A tese do poder local como forma de acumulação de forças alimenta o hegemonismo e a partidarização das políticas públicas nos governos de esquerda
Historicamente, o auge do poder local no Ocidente se deu durante o feudalismo, após a desintegração do Império Romano, quando era mantido de forma absoluta e implacável pelo senhor feudal, que possuía exército, cobrava impostos e exercia a justiça. No Brasil, o que houve de mais semelhante foi a estrutura colonial escravocrata dos engenhos de açúcar, em torno do qual se constituiu a elite brasileira mais abastada da época, com sua casa grande, onde vivia o senhor de engenho, toda a sua família e eventuais agregados; e a senzala, o “depósito” de seus escravos.
“Casa Grande & Senzala” (Global Editora), do pernambucano Gilberto Freyre, lançado em 1933, descreve a formação desse patriarcado brasileiro, com raízes ainda hoje influentes. Na esquerda, criou-se o mito de que a conquista do “poder local” seria a forma de acumulação de forças para se chegar ao poder central.

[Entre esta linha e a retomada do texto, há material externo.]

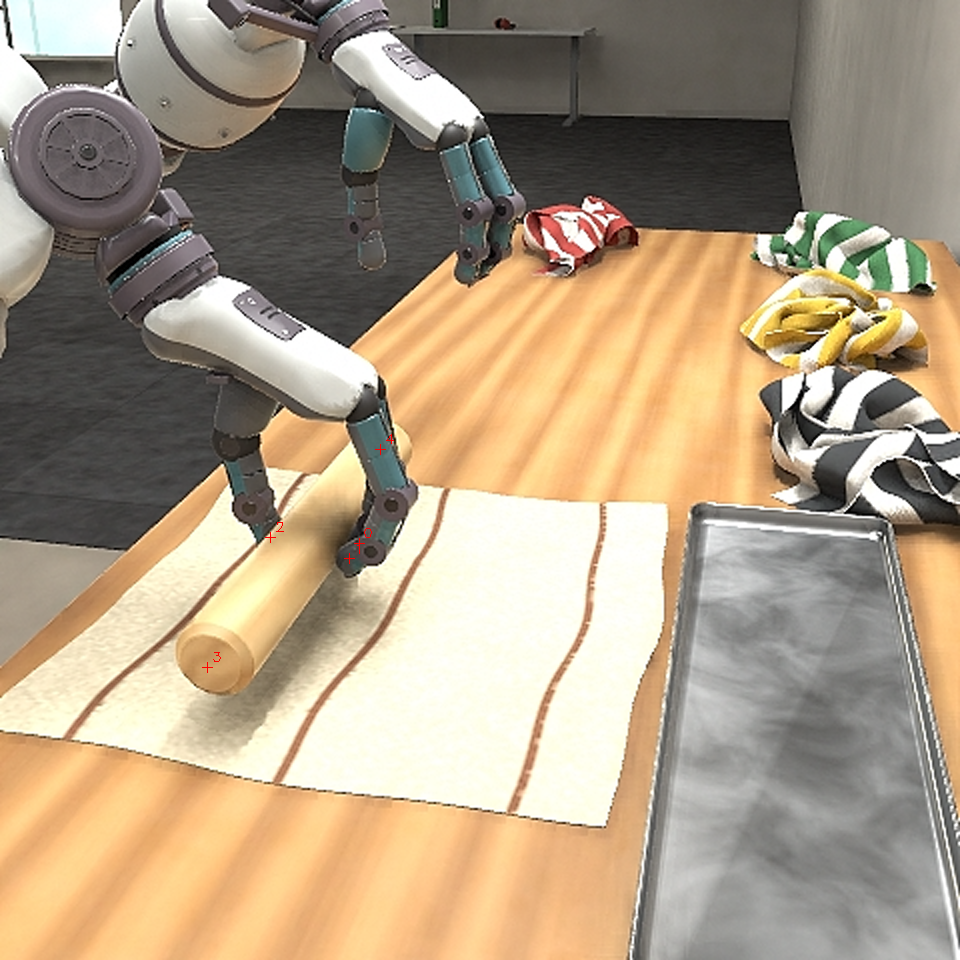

O apoio de prefeitos é muito importante para a eleição de governadores e do presidente da República, mas não é uma lei de gravidade. Fernando Henrique Cardoso, ironicamente, afirma que é mais fácil ser presidente da República do que prefeito de São Paulo. Refere-se à frustração de ter perdido a eleição para Jânio Quadros.
O presidente Luiz Inácio Lula da Silva nunca disputou uma prefeitura; depois de se candidatar ao governo de São Paulo, em 1982, e ficar em quarto lugar, com 10% dos votos, somente pleiteou a Presidência da República. Perdeu em 1989, 1994 e 1988. Chegou lá em 2002 e, agora, está no terceiro mandato. Se dependesse do número de prefeitos do PT, a maioria eleitos na aba do seu boné, nunca chegaria ao Palácio do Planalto.
O mito do “poder local” como forma de acumulação de forças por parte da esquerda é uma derivação da estratégia gramsciana de “guerra de posições”, adotada pelo Partido Comunista Italiano após a 2ª Guerra Mundial. Regiões que haviam sido libertadas do fascismo pelos “partigiani” tornaram-se redutos comunistas, como a Emília-Romanha, com destaque para a cidade de Bolonha, verdadeiro laboratório das políticas públicas dos comunistas.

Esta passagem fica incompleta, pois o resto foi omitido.